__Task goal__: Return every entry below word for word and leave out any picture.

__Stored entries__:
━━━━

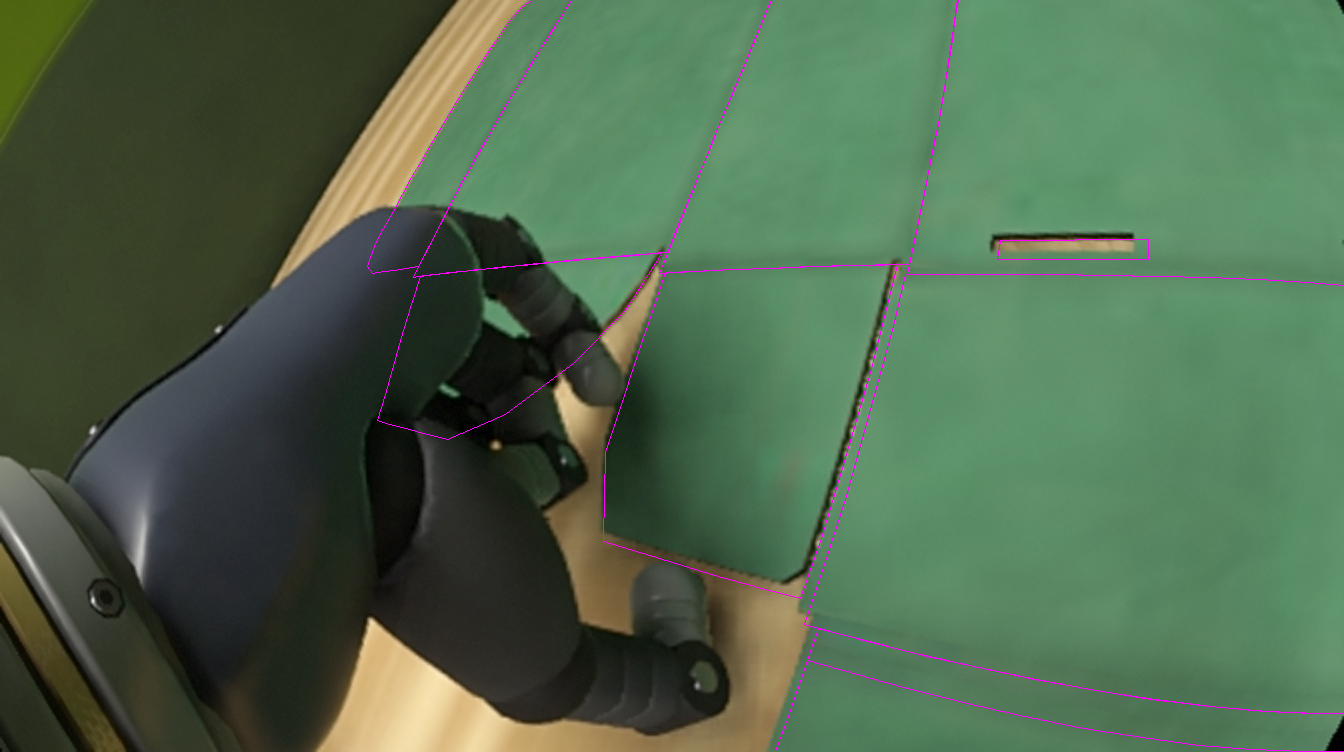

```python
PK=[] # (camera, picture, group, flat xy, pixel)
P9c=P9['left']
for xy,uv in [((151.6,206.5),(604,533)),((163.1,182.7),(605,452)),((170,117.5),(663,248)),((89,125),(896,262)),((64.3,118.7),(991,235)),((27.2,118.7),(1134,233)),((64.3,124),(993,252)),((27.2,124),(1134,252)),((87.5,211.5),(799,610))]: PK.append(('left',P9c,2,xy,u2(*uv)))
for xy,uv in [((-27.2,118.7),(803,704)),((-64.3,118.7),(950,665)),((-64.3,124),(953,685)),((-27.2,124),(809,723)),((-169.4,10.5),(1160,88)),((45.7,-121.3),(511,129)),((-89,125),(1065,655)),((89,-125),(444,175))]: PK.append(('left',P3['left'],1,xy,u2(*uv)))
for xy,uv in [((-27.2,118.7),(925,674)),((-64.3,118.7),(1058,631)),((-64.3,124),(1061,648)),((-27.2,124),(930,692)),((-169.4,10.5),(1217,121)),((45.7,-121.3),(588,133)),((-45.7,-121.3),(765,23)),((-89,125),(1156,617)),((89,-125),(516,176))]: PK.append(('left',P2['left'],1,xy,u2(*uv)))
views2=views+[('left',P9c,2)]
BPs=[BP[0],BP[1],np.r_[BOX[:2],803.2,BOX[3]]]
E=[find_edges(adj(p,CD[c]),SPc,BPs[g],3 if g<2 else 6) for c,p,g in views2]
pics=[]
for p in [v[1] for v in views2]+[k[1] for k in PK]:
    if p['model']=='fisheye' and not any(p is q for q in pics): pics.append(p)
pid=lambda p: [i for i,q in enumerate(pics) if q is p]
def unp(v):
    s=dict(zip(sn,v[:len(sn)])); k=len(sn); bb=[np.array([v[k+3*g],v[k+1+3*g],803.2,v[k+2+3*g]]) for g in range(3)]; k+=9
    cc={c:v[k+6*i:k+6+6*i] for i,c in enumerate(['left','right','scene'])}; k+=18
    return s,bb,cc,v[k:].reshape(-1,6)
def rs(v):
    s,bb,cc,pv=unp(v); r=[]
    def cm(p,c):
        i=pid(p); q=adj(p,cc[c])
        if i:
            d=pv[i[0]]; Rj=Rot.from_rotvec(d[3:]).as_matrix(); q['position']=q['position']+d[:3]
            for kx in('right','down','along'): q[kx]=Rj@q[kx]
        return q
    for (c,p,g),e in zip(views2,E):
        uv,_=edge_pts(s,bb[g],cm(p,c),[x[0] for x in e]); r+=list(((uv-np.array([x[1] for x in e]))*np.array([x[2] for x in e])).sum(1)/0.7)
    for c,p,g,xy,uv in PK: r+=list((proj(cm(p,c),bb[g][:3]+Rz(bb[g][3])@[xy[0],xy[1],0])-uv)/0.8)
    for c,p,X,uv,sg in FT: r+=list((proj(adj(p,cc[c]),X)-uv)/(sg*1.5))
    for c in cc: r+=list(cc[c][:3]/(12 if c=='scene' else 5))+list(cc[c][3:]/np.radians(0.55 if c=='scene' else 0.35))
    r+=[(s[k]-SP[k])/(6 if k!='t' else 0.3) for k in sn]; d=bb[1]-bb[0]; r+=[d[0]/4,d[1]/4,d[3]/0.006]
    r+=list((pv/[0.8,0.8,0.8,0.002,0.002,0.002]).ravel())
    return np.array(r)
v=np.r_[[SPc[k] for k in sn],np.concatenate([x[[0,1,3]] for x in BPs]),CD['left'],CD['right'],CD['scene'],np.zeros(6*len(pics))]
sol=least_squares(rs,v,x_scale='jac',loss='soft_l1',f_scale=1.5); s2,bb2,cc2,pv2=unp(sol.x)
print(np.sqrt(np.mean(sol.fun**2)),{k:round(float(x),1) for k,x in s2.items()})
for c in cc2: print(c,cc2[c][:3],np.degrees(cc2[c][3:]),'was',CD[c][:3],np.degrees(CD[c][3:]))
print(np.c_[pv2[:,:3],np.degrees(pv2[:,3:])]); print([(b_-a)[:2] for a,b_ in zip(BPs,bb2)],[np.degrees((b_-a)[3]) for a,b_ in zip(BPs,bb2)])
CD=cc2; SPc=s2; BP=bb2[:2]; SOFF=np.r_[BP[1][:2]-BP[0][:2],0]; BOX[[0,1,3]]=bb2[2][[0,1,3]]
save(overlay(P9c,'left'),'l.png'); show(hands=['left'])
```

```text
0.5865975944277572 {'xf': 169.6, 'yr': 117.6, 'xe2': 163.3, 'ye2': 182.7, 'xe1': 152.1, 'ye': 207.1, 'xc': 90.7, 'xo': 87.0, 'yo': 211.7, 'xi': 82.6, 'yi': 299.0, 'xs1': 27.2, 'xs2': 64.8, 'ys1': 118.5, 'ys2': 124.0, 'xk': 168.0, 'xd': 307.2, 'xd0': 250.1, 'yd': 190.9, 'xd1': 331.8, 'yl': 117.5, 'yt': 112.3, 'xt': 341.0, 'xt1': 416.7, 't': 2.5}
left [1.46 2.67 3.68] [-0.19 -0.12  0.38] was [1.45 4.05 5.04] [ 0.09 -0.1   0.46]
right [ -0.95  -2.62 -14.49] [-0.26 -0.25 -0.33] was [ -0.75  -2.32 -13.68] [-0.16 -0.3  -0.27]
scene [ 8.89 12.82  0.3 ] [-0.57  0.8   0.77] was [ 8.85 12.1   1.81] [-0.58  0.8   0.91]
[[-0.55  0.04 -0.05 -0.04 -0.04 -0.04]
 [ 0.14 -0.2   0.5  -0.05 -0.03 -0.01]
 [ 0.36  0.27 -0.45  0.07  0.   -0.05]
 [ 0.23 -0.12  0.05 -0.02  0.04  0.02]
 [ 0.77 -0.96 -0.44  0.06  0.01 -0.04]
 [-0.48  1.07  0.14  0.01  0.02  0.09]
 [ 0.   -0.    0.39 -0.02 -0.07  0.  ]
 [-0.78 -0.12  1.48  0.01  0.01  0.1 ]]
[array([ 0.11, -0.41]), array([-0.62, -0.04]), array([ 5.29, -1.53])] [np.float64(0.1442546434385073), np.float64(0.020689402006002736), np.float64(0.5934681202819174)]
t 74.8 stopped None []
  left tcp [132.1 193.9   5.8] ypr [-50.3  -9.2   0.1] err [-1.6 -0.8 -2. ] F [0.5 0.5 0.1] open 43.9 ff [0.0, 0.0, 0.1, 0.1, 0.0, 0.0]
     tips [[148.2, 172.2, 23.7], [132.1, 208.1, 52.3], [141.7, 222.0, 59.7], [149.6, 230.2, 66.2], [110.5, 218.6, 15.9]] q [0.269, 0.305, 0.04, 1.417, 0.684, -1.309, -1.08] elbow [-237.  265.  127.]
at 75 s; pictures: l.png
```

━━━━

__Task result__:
```python
PK=[] # (camera, picture, group, flat xy, pixel)
P9c=P9['left']
for xy,uv in [((151.6,206.5),(604,533)),((163.1,182.7),(605,452)),((170,117.5),(663,248)),((89,125),(896,262)),((64.3,118.7),(991,235)),((27.2,118.7),(1134,233)),((64.3,124),(993,252)),((27.2,124),(1134,252)),((87.5,211.5),(799,610))]: PK.append(('left',P9c,2,xy,u2(*uv)))
for xy,uv in [((-27.2,118.7),(803,704)),((-64.3,118.7),(950,665)),((-64.3,124),(953,685)),((-27.2,124),(809,723)),((-169.4,10.5),(1160,88)),((45.7,-121.3),(511,129)),((-89,125),(1065,655)),((89,-125),(444,175))]: PK.append(('left',P3['left'],1,xy,u2(*uv)))
for xy,uv in [((-27.2,118.7),(925,674)),((-64.3,118.7),(1058,631)),((-64.3,124),(1061,648)),((-27.2,124),(930,692)),((-169.4,10.5),(1217,121)),((45.7,-121.3),(588,133)),((-45.7,-121.3),(765,23)),((-89,125),(1156,617)),((89,-125),(516,176))]: PK.append(('left',P2['left'],1,xy,u2(*uv)))
views2=views+[('left',P9c,2)]
BPs=[BP[0],BP[1],np.r_[BOX[:2],803.2,BOX[3]]]
E=[find_edges(adj(p,CD[c]),SPc,BPs[g],3 if g<2 else 6) for c,p,g in views2]
pics=[]
for p in [v[1] for v in views2]+[k[1] for k in PK]:
    if p['model']=='fisheye' and not any(p is q for q in pics): pics.append(p)
pid=lambda p: [i for i,q in enumerate(pics) if q is p]
def unp(v):
    s=dict(zip(sn,v[:len(sn)])); k=len(sn); bb=[np.array([v[k+3*g],v[k+1+3*g],803.2,v[k+2+3*g]]) for g in range(3)]; k+=9
    cc={c:v[k+6*i:k+6+6*i] for i,c in enumerate(['left','right','scene'])}; k+=18
    return s,bb,cc,v[k:].reshape(-1,6)
def rs(v):
    s,bb,cc,pv=unp(v); r=[]
    def cm(p,c):
        i=pid(p); q=adj(p,cc[c])
        if i:
            d=pv[i[0]]; Rj=Rot.from_rotvec(d[3:]).as_matrix(); q['position']=q['position']+d[:3]
            for kx in('right','down','along'): q[kx]=Rj@q[kx]
        return q
    for (c,p,g),e in zip(views2,E):
        uv,_=edge_pts(s,bb[g],cm(p,c),[x[0] for x in e]); r+=list(((uv-np.array([x[1] for x in e]))*np.array([x[2] for x in e])).sum(1)/0.7)
    for c,p,g,xy,uv in PK: r+=list((proj(cm(p,c),bb[g][:3]+Rz(bb[g][3])@[xy[0],xy[1],0])-uv)/0.8)
    for c,p,X,uv,sg in FT: r+=list((proj(adj(p,cc[c]),X)-uv)/(sg*1.5))
    for c in cc: r+=list(cc[c][:3]/(12 if c=='scene' else 5))+list(cc[c][3:]/np.radians(0.55 if c=='scene' else 0.35))
    r+=[(s[k]-SP[k])/(6 if k!='t' else 0.3) for k in sn]; d=bb[1]-bb[0]; r+=[d[0]/4,d[1]/4,d[3]/0.006]
    r+=list((pv/[0.8,0.8,0.8,0.002,0.002,0.002]).ravel())
    return np.array(r)
v=np.r_[[SPc[k] for k in sn],np.concatenate([x[[0,1,3]] for x in BPs]),CD['left'],CD['right'],CD['scene'],np.zeros(6*len(pics))]
sol=least_squares(rs,v,x_scale='jac',loss='soft_l1',f_scale=1.5); s2,bb2,cc2,pv2=unp(sol.x)
print(np.sqrt(np.mean(sol.fun**2)),{k:round(float(x),1) for k,x in s2.items()})
for c in cc2: print(c,cc2[c][:3],np.degrees(cc2[c][3:]),'was',CD[c][:3],np.degrees(CD[c][3:]))
print(np.c_[pv2[:,:3],np.degrees(pv2[:,3:])]); print([(b_-a)[:2] for a,b_ in zip(BPs,bb2)],[np.degrees((b_-a)[3]) for a,b_ in zip(BPs,bb2)])
CD=cc2; SPc=s2; BP=bb2[:2]; SOFF=np.r_[BP[1][:2]-BP[0][:2],0]; BOX[[0,1,3]]=bb2[2][[0,1,3]]
save(overlay(P9c,'left'),'l.png'); show(hands=['left'])
```

```text
0.5865975944277572 {'xf': 169.6, 'yr': 117.6, 'xe2': 163.3, 'ye2': 182.7, 'xe1': 152.1, 'ye': 207.1, 'xc': 90.7, 'xo': 87.0, 'yo': 211.7, 'xi': 82.6, 'yi': 299.0, 'xs1': 27.2, 'xs2': 64.8, 'ys1': 118.5, 'ys2': 124.0, 'xk': 168.0, 'xd': 307.2, 'xd0': 250.1, 'yd': 190.9, 'xd1': 331.8, 'yl': 117.5, 'yt': 112.3, 'xt': 341.0, 'xt1': 416.7, 't': 2.5}
left [1.46 2.67 3.68] [-0.19 -0.12  0.38] was [1.45 4.05 5.04] [ 0.09 -0.1   0.46]
right [ -0.95  -2.62 -14.49] [-0.26 -0.25 -0.33] was [ -0.75  -2.32 -13.68] [-0.16 -0.3  -0.27]
scene [ 8.89 12.82  0.3 ] [-0.57  0.8   0.77] was [ 8.85 12.1   1.81] [-0.58  0.8   0.91]
[[-0.55  0.04 -0.05 -0.04 -0.04 -0.04]
 [ 0.14 -0.2   0.5  -0.05 -0.03 -0.01]
 [ 0.36  0.27 -0.45  0.07  0.   -0.05]
 [ 0.23 -0.12  0.05 -0.02  0.04  0.02]
 [ 0.77 -0.96 -0.44  0.06  0.01 -0.04]
 [-0.48  1.07  0.14  0.01  0.02  0.09]
 [ 0.   -0.    0.39 -0.02 -0.07  0.  ]
 [-0.78 -0.12  1.48  0.01  0.01  0.1 ]]
[array([ 0.11, -0.41]), array([-0.62, -0.04]), array([ 5.29, -1.53])] [np.float64(0.1442546434385073), np.float64(0.020689402006002736), np.float64(0.5934681202819174)]
t 74.8 stopped None []
  left tcp [132.1 193.9   5.8] ypr [-50.3  -9.2   0.1] err [-1.6 -0.8 -2. ] F [0.5 0.5 0.1] open 43.9 ff [0.0, 0.0, 0.1, 0.1, 0.0, 0.0]
     tips [[148.2, 172.2, 23.7], [132.1, 208.1, 52.3], [141.7, 222.0, 59.7], [149.6, 230.2, 66.2], [110.5, 218.6, 15.9]] q [0.269, 0.305, 0.04, 1.417, 0.684, -1.309, -1.08] elbow [-237.  265.  127.]
at 75 s; pictures: l.png
```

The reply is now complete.